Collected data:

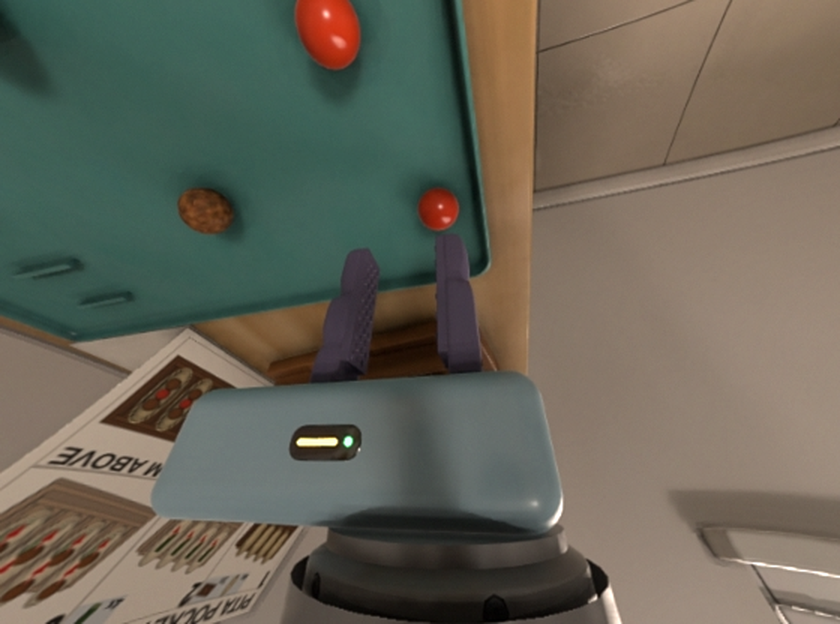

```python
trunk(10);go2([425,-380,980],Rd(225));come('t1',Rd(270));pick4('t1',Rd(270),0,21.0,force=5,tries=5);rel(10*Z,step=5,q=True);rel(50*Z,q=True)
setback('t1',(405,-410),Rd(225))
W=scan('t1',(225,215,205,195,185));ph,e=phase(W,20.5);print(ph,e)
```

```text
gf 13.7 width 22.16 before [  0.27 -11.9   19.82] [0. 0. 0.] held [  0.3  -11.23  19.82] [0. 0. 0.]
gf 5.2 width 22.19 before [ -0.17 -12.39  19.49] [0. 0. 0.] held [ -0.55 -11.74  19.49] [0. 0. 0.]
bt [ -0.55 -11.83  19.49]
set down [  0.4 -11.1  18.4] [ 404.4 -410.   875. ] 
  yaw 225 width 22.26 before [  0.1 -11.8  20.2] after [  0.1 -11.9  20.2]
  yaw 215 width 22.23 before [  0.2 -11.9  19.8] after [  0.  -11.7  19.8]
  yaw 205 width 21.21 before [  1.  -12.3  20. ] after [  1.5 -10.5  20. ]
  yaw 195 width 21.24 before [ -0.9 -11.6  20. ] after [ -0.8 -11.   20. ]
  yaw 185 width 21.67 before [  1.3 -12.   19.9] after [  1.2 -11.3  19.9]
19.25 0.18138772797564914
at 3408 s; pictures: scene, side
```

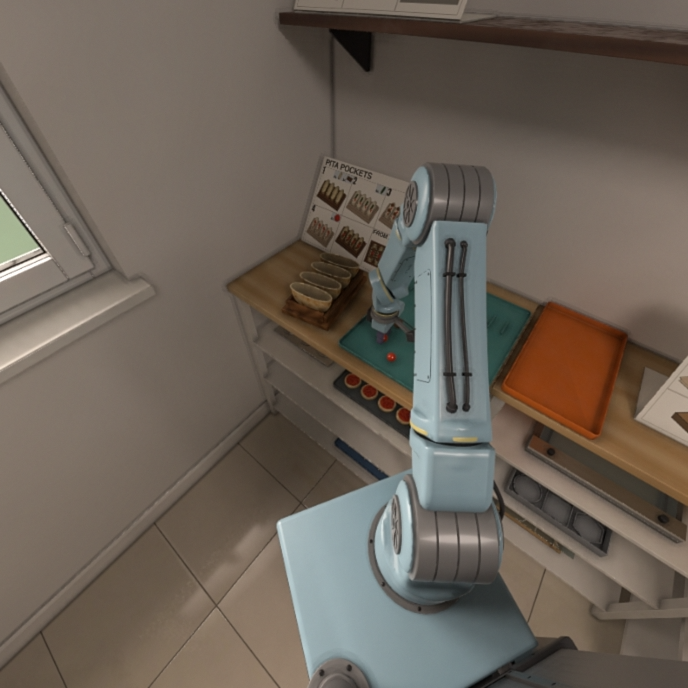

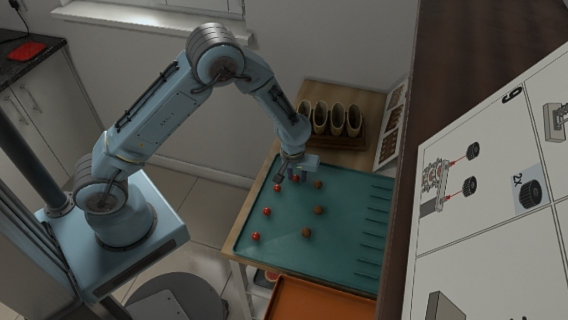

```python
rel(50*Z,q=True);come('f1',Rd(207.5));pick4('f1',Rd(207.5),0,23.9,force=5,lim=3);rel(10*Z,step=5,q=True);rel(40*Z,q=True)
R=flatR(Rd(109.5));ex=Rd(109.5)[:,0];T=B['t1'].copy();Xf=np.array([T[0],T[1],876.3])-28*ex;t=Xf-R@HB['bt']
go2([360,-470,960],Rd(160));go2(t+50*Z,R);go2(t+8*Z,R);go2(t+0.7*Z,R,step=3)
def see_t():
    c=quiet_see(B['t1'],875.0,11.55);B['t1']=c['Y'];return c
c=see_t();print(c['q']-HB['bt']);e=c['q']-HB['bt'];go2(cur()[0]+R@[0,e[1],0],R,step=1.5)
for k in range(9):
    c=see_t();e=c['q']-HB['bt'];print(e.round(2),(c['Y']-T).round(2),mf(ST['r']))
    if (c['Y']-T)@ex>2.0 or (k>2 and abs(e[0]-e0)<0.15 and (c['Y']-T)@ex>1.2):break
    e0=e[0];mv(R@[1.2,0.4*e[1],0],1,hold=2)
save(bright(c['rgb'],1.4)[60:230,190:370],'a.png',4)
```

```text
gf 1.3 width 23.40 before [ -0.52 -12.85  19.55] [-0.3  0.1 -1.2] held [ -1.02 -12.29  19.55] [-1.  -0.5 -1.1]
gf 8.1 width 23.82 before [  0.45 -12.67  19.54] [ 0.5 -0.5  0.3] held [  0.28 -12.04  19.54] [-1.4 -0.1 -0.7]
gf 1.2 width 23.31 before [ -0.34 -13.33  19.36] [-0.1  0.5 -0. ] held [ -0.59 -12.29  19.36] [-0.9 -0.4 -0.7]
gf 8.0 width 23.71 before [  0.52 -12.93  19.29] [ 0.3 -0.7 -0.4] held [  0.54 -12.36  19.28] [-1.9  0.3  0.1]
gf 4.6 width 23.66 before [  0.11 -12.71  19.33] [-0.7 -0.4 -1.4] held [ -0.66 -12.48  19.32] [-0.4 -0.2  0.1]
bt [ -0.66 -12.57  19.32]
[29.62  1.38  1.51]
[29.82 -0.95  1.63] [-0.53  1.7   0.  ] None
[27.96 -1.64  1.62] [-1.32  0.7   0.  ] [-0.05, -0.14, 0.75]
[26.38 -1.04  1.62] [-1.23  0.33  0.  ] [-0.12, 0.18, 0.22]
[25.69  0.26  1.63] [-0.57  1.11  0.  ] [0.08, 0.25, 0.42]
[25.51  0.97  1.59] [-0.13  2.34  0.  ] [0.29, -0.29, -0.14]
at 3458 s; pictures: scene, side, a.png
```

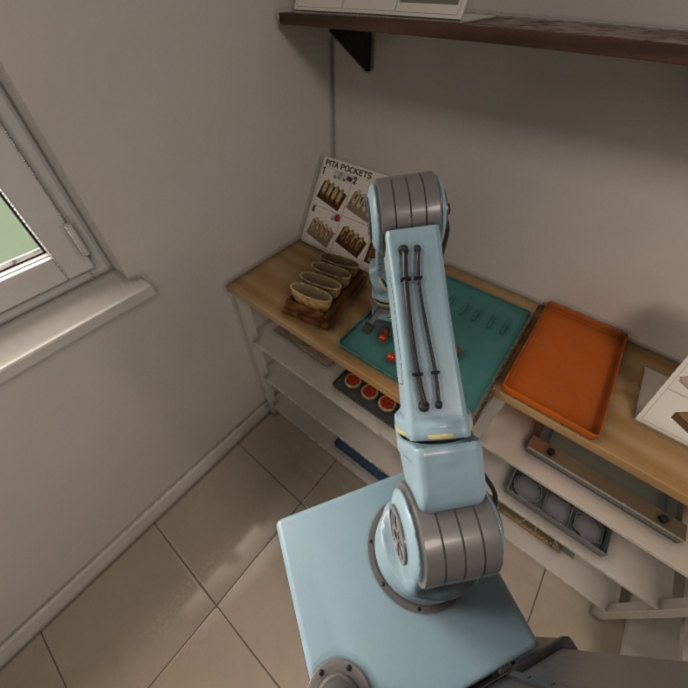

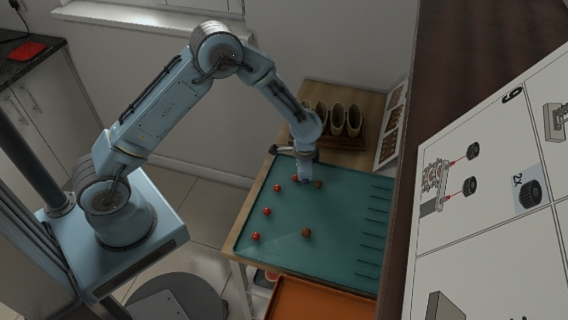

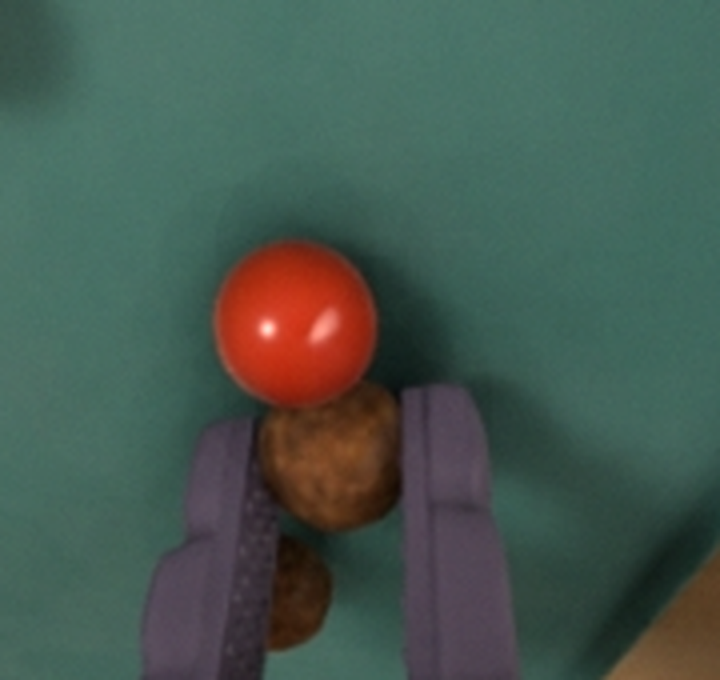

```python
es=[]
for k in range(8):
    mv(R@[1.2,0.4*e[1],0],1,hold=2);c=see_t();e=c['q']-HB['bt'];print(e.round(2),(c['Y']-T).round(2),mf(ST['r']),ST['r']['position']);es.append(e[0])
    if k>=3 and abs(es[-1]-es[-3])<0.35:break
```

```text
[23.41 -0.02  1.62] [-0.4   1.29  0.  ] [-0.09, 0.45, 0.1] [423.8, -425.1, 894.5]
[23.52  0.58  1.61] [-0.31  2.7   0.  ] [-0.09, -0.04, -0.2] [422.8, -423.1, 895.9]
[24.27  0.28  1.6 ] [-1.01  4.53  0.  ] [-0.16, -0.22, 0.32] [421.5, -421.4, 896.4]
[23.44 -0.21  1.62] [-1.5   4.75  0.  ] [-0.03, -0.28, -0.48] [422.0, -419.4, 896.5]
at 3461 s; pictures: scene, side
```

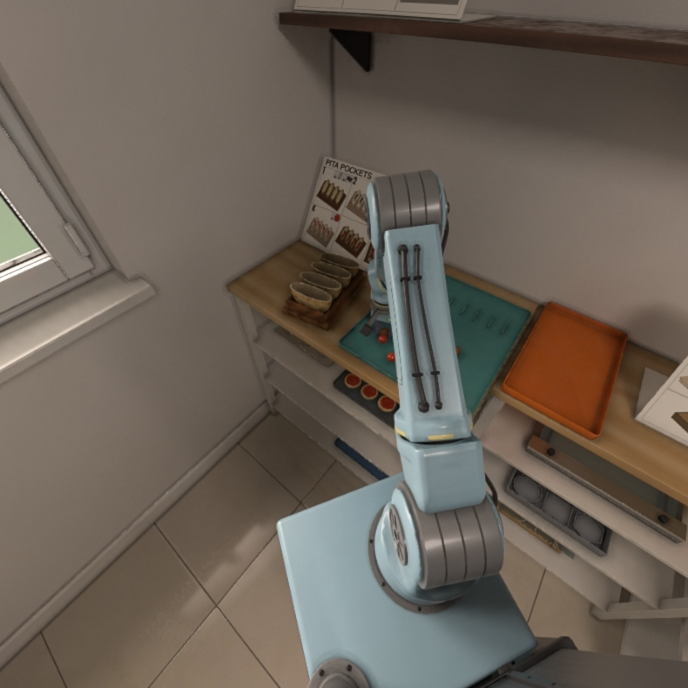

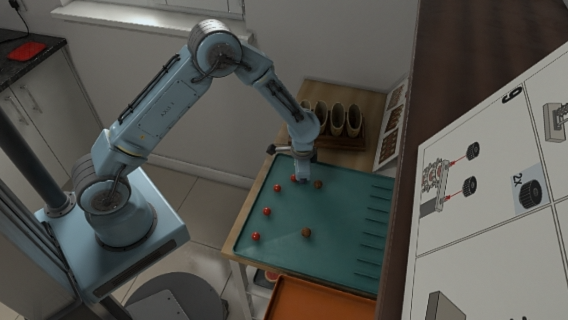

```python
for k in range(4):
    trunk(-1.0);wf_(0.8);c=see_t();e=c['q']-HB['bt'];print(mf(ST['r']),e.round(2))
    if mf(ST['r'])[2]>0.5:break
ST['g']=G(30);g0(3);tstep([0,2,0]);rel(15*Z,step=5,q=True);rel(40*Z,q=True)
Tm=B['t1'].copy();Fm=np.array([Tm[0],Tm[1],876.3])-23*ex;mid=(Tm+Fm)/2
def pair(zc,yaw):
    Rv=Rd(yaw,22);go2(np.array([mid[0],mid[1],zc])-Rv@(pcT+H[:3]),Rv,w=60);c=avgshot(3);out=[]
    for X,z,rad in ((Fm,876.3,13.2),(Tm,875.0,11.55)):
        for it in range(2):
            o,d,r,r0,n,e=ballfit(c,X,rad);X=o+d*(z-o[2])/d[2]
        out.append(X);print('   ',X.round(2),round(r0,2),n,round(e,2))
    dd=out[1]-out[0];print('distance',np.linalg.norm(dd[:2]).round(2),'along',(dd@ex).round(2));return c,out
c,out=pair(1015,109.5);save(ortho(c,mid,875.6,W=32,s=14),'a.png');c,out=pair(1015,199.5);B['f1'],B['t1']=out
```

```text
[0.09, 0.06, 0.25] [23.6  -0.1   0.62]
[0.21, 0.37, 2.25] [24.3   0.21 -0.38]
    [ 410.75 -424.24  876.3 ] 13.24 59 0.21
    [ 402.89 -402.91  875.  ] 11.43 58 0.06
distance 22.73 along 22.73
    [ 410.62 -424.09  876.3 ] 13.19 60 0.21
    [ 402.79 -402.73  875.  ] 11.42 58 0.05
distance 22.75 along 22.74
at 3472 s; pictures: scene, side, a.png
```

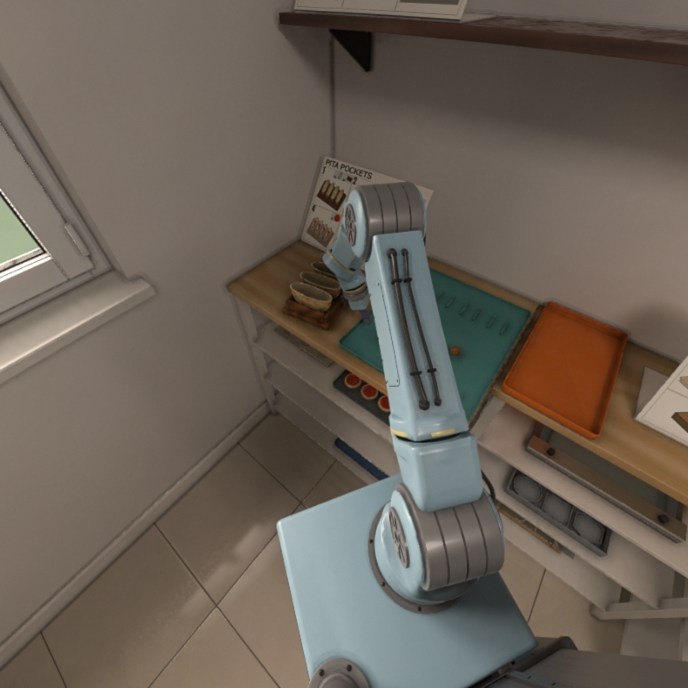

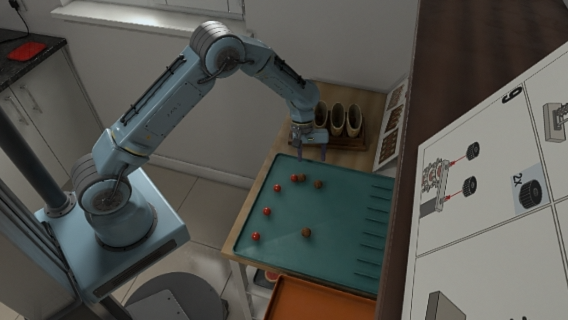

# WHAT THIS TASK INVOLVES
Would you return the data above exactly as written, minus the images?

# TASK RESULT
```python
trunk(10);go2([425,-380,980],Rd(225));come('t1',Rd(270));pick4('t1',Rd(270),0,21.0,force=5,tries=5);rel(10*Z,step=5,q=True);rel(50*Z,q=True)
setback('t1',(405,-410),Rd(225))
W=scan('t1',(225,215,205,195,185));ph,e=phase(W,20.5);print(ph,e)
```

```text
gf 13.7 width 22.16 before [  0.27 -11.9   19.82] [0. 0. 0.] held [  0.3  -11.23  19.82] [0. 0. 0.]
gf 5.2 width 22.19 before [ -0.17 -12.39  19.49] [0. 0. 0.] held [ -0.55 -11.74  19.49] [0. 0. 0.]
bt [ -0.55 -11.83  19.49]
set down [  0.4 -11.1  18.4] [ 404.4 -410.   875. ] 
  yaw 225 width 22.26 before [  0.1 -11.8  20.2] after [  0.1 -11.9  20.2]
  yaw 215 width 22.23 before [  0.2 -11.9  19.8] after [  0.  -11.7  19.8]
  yaw 205 width 21.21 before [  1.  -12.3  20. ] after [  1.5 -10.5  20. ]
  yaw 195 width 21.24 before [ -0.9 -11.6  20. ] after [ -0.8 -11.   20. ]
  yaw 185 width 21.67 before [  1.3 -12.   19.9] after [  1.2 -11.3  19.9]
19.25 0.18138772797564914
at 3408 s; pictures: scene, side
```



```python
rel(50*Z,q=True);come('f1',Rd(207.5));pick4('f1',Rd(207.5),0,23.9,force=5,lim=3);rel(10*Z,step=5,q=True);rel(40*Z,q=True)
R=flatR(Rd(109.5));ex=Rd(109.5)[:,0];T=B['t1'].copy();Xf=np.array([T[0],T[1],876.3])-28*ex;t=Xf-R@HB['bt']
go2([360,-470,960],Rd(160));go2(t+50*Z,R);go2(t+8*Z,R);go2(t+0.7*Z,R,step=3)
def see_t():
    c=quiet_see(B['t1'],875.0,11.55);B['t1']=c['Y'];return c
c=see_t();print(c['q']-HB['bt']);e=c['q']-HB['bt'];go2(cur()[0]+R@[0,e[1],0],R,step=1.5)
for k in range(9):
    c=see_t();e=c['q']-HB['bt'];print(e.round(2),(c['Y']-T).round(2),mf(ST['r']))
    if (c['Y']-T)@ex>2.0 or (k>2 and abs(e[0]-e0)<0.15 and (c['Y']-T)@ex>1.2):break
    e0=e[0];mv(R@[1.2,0.4*e[1],0],1,hold=2)
save(bright(c['rgb'],1.4)[60:230,190:370],'a.png',4)
```

```text
gf 1.3 width 23.40 before [ -0.52 -12.85  19.55] [-0.3  0.1 -1.2] held [ -1.02 -12.29  19.55] [-1.  -0.5 -1.1]
gf 8.1 width 23.82 before [  0.45 -12.67  19.54] [ 0.5 -0.5  0.3] held [  0.28 -12.04  19.54] [-1.4 -0.1 -0.7]
gf 1.2 width 23.31 before [ -0.34 -13.33  19.36] [-0.1  0.5 -0. ] held [ -0.59 -12.29  19.36] [-0.9 -0.4 -0.7]
gf 8.0 width 23.71 before [  0.52 -12.93  19.29] [ 0.3 -0.7 -0.4] held [  0.54 -12.36  19.28] [-1.9  0.3  0.1]
gf 4.6 width 23.66 before [  0.11 -12.71  19.33] [-0.7 -0.4 -1.4] held [ -0.66 -12.48  19.32] [-0.4 -0.2  0.1]
bt [ -0.66 -12.57  19.32]
[29.62  1.38  1.51]
[29.82 -0.95  1.63] [-0.53  1.7   0.  ] None
[27.96 -1.64  1.62] [-1.32  0.7   0.  ] [-0.05, -0.14, 0.75]
[26.38 -1.04  1.62] [-1.23  0.33  0.  ] [-0.12, 0.18, 0.22]
[25.69  0.26  1.63] [-0.57  1.11  0.  ] [0.08, 0.25, 0.42]
[25.51  0.97  1.59] [-0.13  2.34  0.  ] [0.29, -0.29, -0.14]
at 3458 s; pictures: scene, side, a.png
```




```python
es=[]
for k in range(8):
    mv(R@[1.2,0.4*e[1],0],1,hold=2);c=see_t();e=c['q']-HB['bt'];print(e.round(2),(c['Y']-T).round(2),mf(ST['r']),ST['r']['position']);es.append(e[0])
    if k>=3 and abs(es[-1]-es[-3])<0.35:break
```

```text
[23.41 -0.02  1.62] [-0.4   1.29  0.  ] [-0.09, 0.45, 0.1] [423.8, -425.1, 894.5]
[23.52  0.58  1.61] [-0.31  2.7   0.  ] [-0.09, -0.04, -0.2] [422.8, -423.1, 895.9]
[24.27  0.28  1.6 ] [-1.01  4.53  0.  ] [-0.16, -0.22, 0.32] [421.5, -421.4, 896.4]
[23.44 -0.21  1.62] [-1.5   4.75  0.  ] [-0.03, -0.28, -0.48] [422.0, -419.4, 896.5]
at 3461 s; pictures: scene, side
```



```python
for k in range(4):
    trunk(-1.0);wf_(0.8);c=see_t();e=c['q']-HB['bt'];print(mf(ST['r']),e.round(2))
    if mf(ST['r'])[2]>0.5:break
ST['g']=G(30);g0(3);tstep([0,2,0]);rel(15*Z,step=5,q=True);rel(40*Z,q=True)
Tm=B['t1'].copy();Fm=np.array([Tm[0],Tm[1],876.3])-23*ex;mid=(Tm+Fm)/2
def pair(zc,yaw):
    Rv=Rd(yaw,22);go2(np.array([mid[0],mid[1],zc])-Rv@(pcT+H[:3]),Rv,w=60);c=avgshot(3);out=[]
    for X,z,rad in ((Fm,876.3,13.2),(Tm,875.0,11.55)):
        for it in range(2):
            o,d,r,r0,n,e=ballfit(c,X,rad);X=o+d*(z-o[2])/d[2]
        out.append(X);print('   ',X.round(2),round(r0,2),n,round(e,2))
    dd=out[1]-out[0];print('distance',np.linalg.norm(dd[:2]).round(2),'along',(dd@ex).round(2));return c,out
c,out=pair(1015,109.5);save(ortho(c,mid,875.6,W=32,s=14),'a.png');c,out=pair(1015,199.5);B['f1'],B['t1']=out
```

```text
[0.09, 0.06, 0.25] [23.6  -0.1   0.62]
[0.21, 0.37, 2.25] [24.3   0.21 -0.38]
    [ 410.75 -424.24  876.3 ] 13.24 59 0.21
    [ 402.89 -402.91  875.  ] 11.43 58 0.06
distance 22.73 along 22.73
    [ 410.62 -424.09  876.3 ] 13.19 60 0.21
    [ 402.79 -402.73  875.  ] 11.42 58 0.05
distance 22.75 along 22.74
at 3472 s; pictures: scene, side, a.png
```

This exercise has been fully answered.